Imposte ipotecarie, catastali e di successione: disciplina unificata e innovazioni
Il TU ingloba in modo sistematico anche:
- l’imposta ipotecaria (trascrizioni, iscrizioni, annotazioni);
- l’imposta catastale (volture, atti urbanistici);
- l’imposta sulle successioni e donazioni, con ampliamento della disciplina applicabile ai trust e altri vincoli di destinazione patrimoniale.
In particolare:
- viene confermata la base imponibile presunta per gioielli, mobili e denaro in assenza di inventario;
- sono disciplinati i regimi agevolativi per trasferimenti a favore di ONLUS, Stato, enti pubblici e soggetti con disabilità;
- è formalizzata la presunzione di liberalità per i trasferimenti a titolo oneroso tra parenti in linea retta superiori a 180.759,91 euro, se l’imposta di registro è inferiore a quella sulle donazioni.
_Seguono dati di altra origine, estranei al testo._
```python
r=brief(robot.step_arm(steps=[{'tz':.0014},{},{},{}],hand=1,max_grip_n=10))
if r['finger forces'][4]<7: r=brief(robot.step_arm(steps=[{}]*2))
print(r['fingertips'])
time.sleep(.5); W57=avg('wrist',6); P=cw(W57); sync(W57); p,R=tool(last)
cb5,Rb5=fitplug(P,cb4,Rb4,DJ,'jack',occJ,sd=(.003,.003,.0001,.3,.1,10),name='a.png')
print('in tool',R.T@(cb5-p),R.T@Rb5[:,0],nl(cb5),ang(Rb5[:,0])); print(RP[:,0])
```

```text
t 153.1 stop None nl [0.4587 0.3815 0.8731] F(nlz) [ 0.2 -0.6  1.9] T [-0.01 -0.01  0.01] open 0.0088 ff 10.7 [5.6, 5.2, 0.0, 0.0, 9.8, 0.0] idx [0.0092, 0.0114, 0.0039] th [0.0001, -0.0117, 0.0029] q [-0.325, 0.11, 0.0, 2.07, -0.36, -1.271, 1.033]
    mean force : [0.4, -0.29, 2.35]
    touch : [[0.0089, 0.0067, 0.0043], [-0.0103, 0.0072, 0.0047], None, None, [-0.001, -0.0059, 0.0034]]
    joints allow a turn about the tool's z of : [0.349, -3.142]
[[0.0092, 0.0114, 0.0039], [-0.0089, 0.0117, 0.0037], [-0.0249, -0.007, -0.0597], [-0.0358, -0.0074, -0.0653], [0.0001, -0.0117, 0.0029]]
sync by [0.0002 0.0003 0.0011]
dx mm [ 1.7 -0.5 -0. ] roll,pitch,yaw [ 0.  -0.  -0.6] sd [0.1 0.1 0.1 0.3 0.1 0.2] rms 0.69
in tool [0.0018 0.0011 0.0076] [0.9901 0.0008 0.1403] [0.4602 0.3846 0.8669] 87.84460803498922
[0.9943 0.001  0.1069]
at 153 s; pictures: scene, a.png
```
Atti soggetti a registrazione e relativi termini
Ecco una tabella riepilogativa che sintetizza gli atti soggetti a registrazione e i relativi termini di registrazione secondo il nuovo Testo Unico sull’imposta di registro.
| Tipologia di atto | Obbligo di registrazione | Termine di registrazione | Riferimento normativo |
|---|---|---|---|
| Atti scritti indicati nella Tariffa – Parte I (es. compravendite, locazioni, atti societari) | Sì | Entro 30 giorni dalla data dell’atto se formato in Italia; entro 60 giorni se formato all’estero | Art. 13, comma 1, DPR 131/1986 |
| Contratti verbali di locazione o affitto di beni immobili in Italia | Sì | Entro 30 giorni dall’inizio dell’esecuzione del contratto | Art. 13, comma 2, DPR 131/1986 |
| Contratti verbali di trasferimento o affitto di azienda o di diritti reali su azienda in Italia | Sì | Entro 30 giorni dall’inizio dell’esecuzione del contratto | Art. 13, comma 2, DPR 131/1986 |
| Operazioni di società ed enti esteri (es. trasferimento sede in Italia, apertura sede secondaria) | Sì | Entro 30 giorni dall’iscrizione nel Registro delle Imprese; comunque entro 60 giorni dall’operazione | Art. 13, comma 4, DPR 131/1986 |
| Atti formati all’estero che trasferiscono proprietà o diritti reali su beni/aziende in Italia | Sì | Entro 60 giorni dalla data dell’atto | Art. 13, comma 1, DPR 131/1986 |
| Atti soggetti a registrazione in caso d’uso (es. scritture private non autenticate relative a operazioni IVA) | Solo in caso d’uso | Al momento dell’utilizzo dell’atto presso uffici pubblici o per l’esplicazione di attività amministrative | Art. 5, DPR 131/1986 |
| Atti soggetti a registrazione d’ufficio (es. atti pubblici, scritture private autenticate, atti giudiziari) | Sì | Entro 30 giorni dalla data dell’atto | Art. 11, DPR 131/1986 |
Note operative
- Registrazione in termine fisso: obbligatoria entro i termini indicati; il mancato rispetto comporta sanzioni.
- Registrazione in caso d’uso: necessaria solo quando l’atto è utilizzato presso uffici pubblici o per attività amministrative.
- Registrazione d’ufficio: effettuata dall’ufficio competente in caso di mancata registrazione da parte dei soggetti obbligati.